方丈脸上充满了痛苦,用沉重的口吻继续叙说这个被掩埋的真相:“我还清晰的记得当时她穿着一袭白衣,脖子上飘着一条白纱巾,宛若天仙。其实当她约我出来明河时,我早有一些预料,只不过当婷向我亲口向我提出分手时,我整个人还是五雷轰顶,仿佛脑子乱成一团浆糊,我不断质问:为什么?为什么仅仅因为一个机会,就要放弃多年的恋情?而她只是带着歉意的看着我。她这种平静的态度彻底激怒了我,一团无名之火从我的胸膛直冲脑门,我的双眼瞪得几乎眶裂,仿佛——”
方丈摇了摇头,双手紧握成拳。嘴角微微抽搐,仿佛用尽全身的力气压抑着:“仿佛被冲天的恨意遮蔽了双眼,冲昏了头脑,无数的魔音在我耳边响起:
——杀了她
——她已经抛弃你了
——她真的爱过你吗
——她这么无情,不能原谅她
当我冷静下来时,却发现婷竟然被我推下了明河,只剩下她那条白色的纱巾被我用力握在手心里。我呆呆地看着她在水中苦苦挣扎——直至沉默。等我从混乱迷茫中跳出来,我甩开手中的白纱巾,疯了似的跳下河找她,不断跳下去、游上来、跳下去、游上来,直到完全绝望——我永远失去她了。
等到我带着满手罪恶,失魂落魄的回到家,我竟满怀恶意地安慰自己她是罪有应得,可是罪恶感无时无刻侵扰着我,折磨着我,终于我再也忍受不住,畏罪潜逃,远远地逃离这座城市,逃离这种生活,逃离被罪恶包围的人生。后来,我决定遁入空门,用一生的诵经偿还一时的罪恶。”
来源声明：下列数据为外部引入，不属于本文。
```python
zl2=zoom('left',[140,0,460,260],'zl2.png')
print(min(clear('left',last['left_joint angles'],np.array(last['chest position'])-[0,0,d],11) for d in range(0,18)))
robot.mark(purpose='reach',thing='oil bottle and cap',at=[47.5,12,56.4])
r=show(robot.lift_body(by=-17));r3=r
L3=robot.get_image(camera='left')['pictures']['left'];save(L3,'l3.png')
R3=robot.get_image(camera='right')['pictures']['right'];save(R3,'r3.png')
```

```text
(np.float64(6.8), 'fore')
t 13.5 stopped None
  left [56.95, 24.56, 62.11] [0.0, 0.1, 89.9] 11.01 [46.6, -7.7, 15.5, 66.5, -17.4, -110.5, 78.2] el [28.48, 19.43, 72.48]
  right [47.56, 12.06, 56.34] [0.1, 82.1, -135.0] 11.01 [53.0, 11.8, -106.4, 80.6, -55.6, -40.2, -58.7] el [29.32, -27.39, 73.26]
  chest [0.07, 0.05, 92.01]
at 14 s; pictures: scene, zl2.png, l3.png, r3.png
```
方丈突然惨笑了几声,用手指指着自己,声嘶力竭地大喊:“我就是一个罪人!一个以为遁入空门,斩尽青丝,日日夜夜诵经忘却红尘就可以偿还自己犯下的恶果的无知罪人!这是我的因!我的果!我的命!所有恶都将随着我消亡殆尽!”话音刚落,他撕扯开自己的袈裟,猛地冲向陈婷,撞开她拉着秋雨的手,与她一起坠入身后的明河。恢复自由的秋雨呆呆地看着一人一鬼葬入河底,怔怔地说不出话,接着她抽出那条白纱巾,轻轻放在河水里。她不明白为什么会做出这个举动,但是她觉得她应该这么做。
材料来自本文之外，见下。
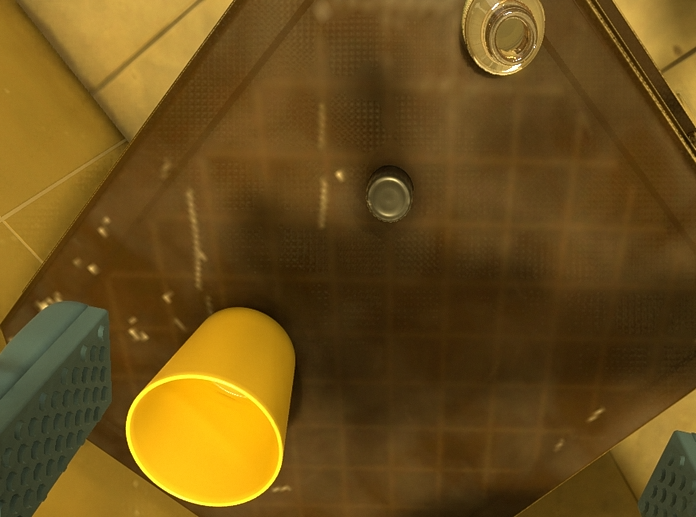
河面上“咕噜”了几声,伴随几个气泡冒出,然后那条纱巾突然沉下了水底。紧接着河水恢复平静,只剩下流水的激荡声回荡在这片禁地。宏杰艰涩地动了动喉结:“原来,方丈所谓解决怨气的方法,是用自己的生命来偿还,只是……”他的声音逐渐弱了下来。他们全都低下头,没人知道他们在干什么,但是他们很清楚,他们在为余璇悲哀,为方丈悲哀,为陈婷悲哀,也为生命悲哀。